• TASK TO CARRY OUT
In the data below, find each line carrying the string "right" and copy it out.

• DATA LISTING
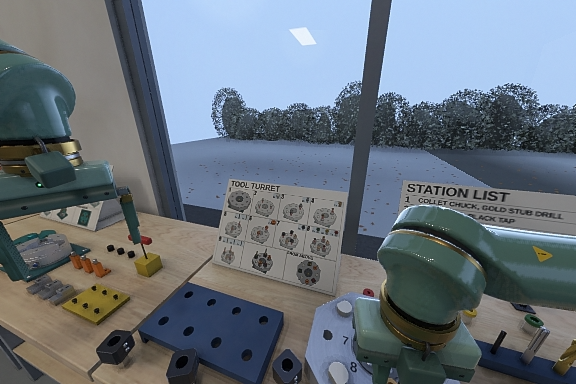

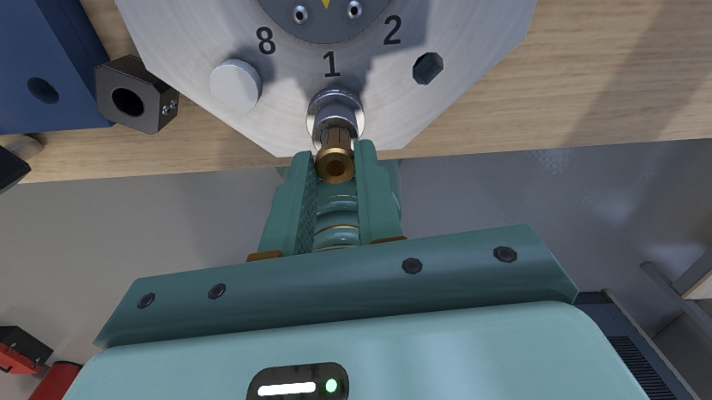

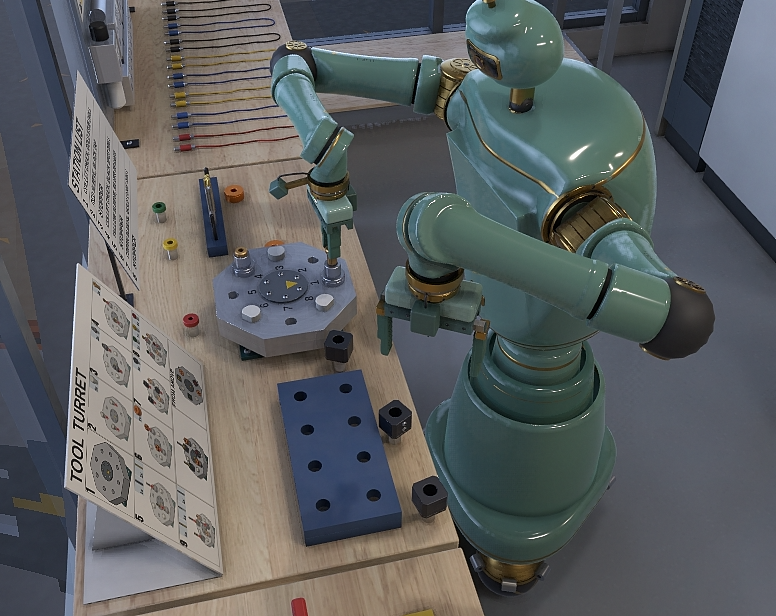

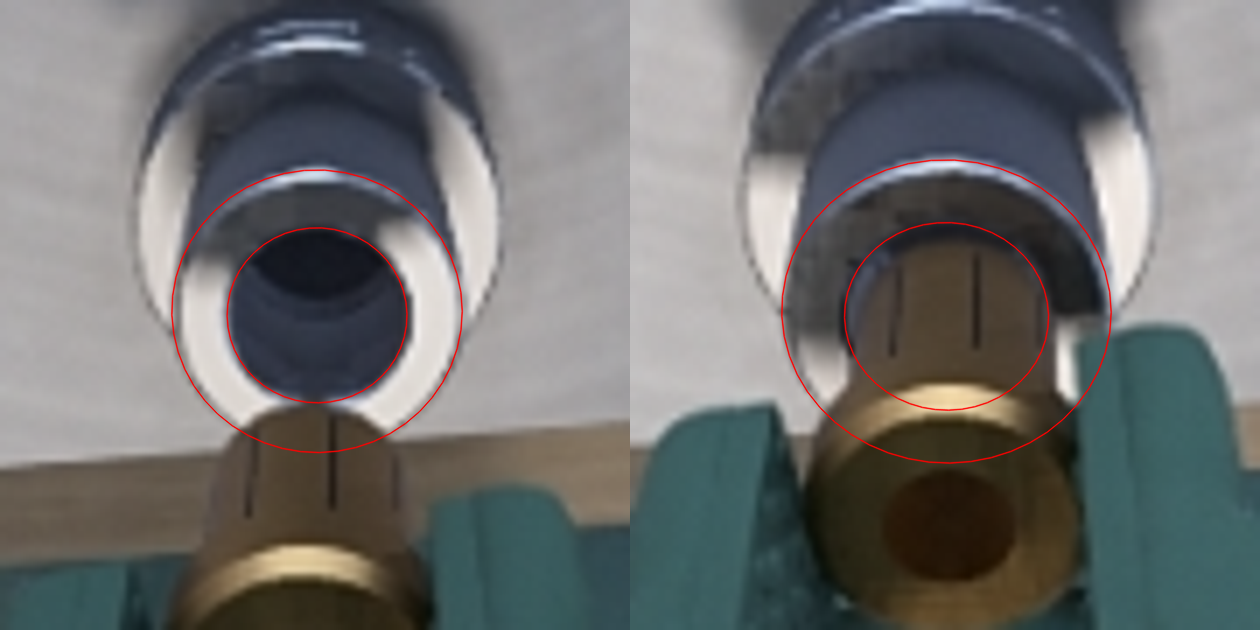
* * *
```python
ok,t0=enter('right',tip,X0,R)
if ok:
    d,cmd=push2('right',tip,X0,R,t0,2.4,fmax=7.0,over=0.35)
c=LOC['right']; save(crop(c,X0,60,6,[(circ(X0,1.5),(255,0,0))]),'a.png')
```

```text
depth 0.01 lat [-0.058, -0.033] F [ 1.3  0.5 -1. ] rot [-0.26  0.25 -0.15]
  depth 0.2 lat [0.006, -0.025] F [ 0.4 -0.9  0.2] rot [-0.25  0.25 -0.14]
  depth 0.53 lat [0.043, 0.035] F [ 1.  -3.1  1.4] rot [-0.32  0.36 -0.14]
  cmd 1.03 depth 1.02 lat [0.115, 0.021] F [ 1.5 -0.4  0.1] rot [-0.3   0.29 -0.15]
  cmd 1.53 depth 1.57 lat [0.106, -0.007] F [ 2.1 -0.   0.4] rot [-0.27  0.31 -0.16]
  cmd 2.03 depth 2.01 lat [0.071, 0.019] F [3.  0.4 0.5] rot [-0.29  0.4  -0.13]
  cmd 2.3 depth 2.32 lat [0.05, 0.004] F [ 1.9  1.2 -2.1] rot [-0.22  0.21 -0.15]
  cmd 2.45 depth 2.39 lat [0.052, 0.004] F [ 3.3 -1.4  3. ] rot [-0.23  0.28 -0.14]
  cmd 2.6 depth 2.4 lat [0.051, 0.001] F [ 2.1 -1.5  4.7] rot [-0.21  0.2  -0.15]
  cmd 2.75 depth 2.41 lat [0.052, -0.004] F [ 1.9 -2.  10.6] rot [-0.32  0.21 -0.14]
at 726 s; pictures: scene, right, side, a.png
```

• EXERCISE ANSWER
ok,t0=enter('right',tip,X0,R)
    d,cmd=push2('right',tip,X0,R,t0,2.4,fmax=7.0,over=0.35)
c=LOC['right']; save(crop(c,X0,60,6,[(circ(X0,1.5),(255,0,0))]),'a.png')
at 726 s; pictures: scene, right, side, a.png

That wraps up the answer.